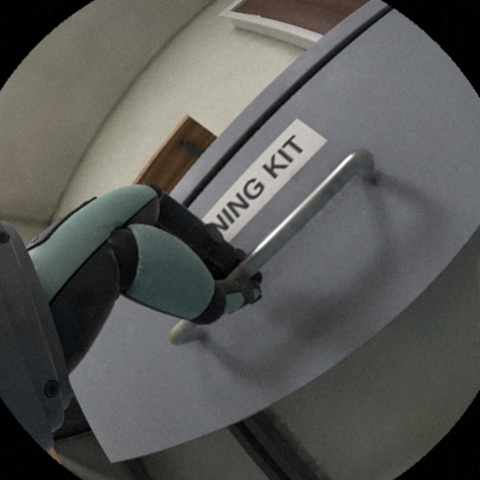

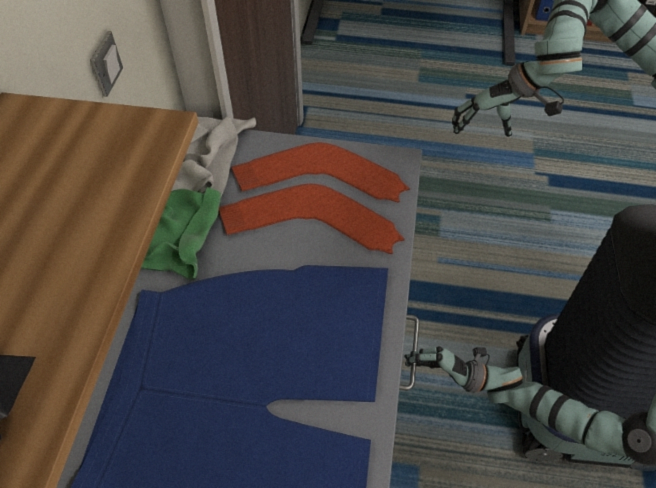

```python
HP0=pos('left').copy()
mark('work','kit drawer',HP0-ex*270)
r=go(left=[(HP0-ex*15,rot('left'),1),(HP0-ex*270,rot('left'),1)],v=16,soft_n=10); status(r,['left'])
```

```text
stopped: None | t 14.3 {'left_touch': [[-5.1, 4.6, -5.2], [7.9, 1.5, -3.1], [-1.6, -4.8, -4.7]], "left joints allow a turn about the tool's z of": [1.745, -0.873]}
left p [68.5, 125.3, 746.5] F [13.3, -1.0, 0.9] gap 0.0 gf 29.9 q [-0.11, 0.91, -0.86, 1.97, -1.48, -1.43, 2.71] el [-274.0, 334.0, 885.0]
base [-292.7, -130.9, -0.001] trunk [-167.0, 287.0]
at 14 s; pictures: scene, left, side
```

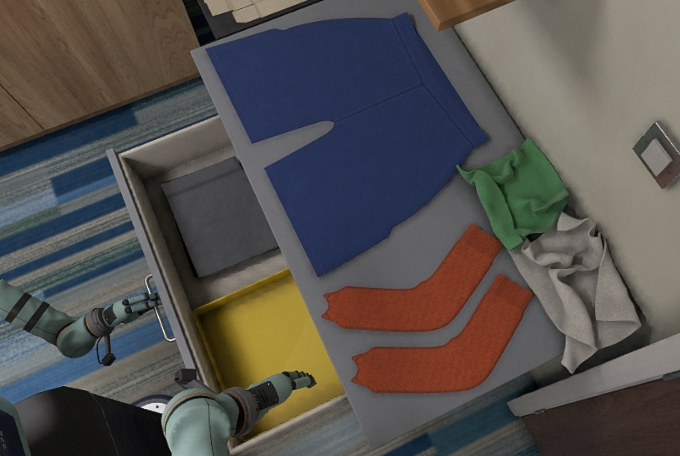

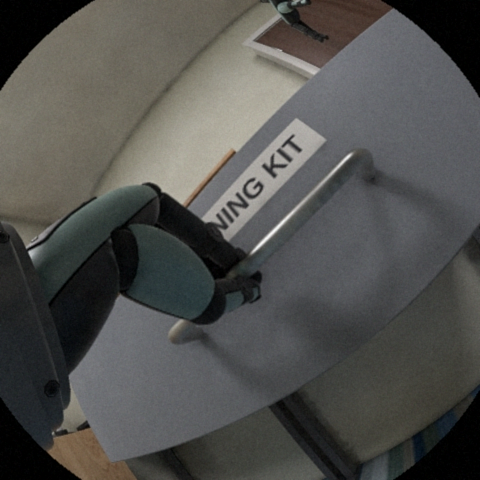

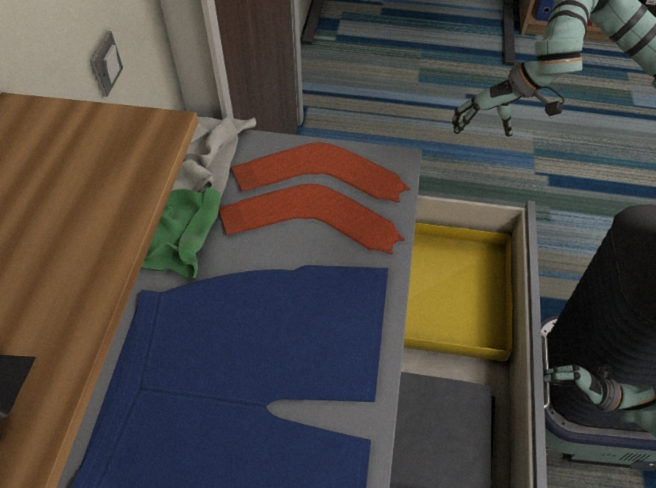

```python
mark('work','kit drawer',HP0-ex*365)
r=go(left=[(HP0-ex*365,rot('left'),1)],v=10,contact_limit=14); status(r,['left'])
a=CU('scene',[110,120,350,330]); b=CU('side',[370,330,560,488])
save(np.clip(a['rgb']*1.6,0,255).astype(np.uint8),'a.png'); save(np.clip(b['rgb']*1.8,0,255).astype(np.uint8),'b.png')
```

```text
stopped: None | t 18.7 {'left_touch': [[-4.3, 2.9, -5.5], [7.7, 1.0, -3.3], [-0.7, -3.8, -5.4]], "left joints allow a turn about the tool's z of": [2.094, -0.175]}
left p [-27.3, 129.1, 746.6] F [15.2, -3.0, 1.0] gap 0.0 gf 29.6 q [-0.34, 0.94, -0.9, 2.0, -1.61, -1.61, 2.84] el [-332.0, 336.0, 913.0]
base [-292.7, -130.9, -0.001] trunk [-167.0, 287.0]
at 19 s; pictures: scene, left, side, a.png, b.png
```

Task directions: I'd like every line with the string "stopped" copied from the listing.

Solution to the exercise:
stopped: None | t 14.3 {'left_touch': [[-5.1, 4.6, -5.2], [7.9, 1.5, -3.1], [-1.6, -4.8, -4.7]], "left joints allow a turn about the tool's z of": [1.745, -0.873]}
stopped: None | t 18.7 {'left_touch': [[-4.3, 2.9, -5.5], [7.7, 1.0, -3.3], [-0.7, -3.8, -5.4]], "left joints allow a turn about the tool's z of": [2.094, -0.175]}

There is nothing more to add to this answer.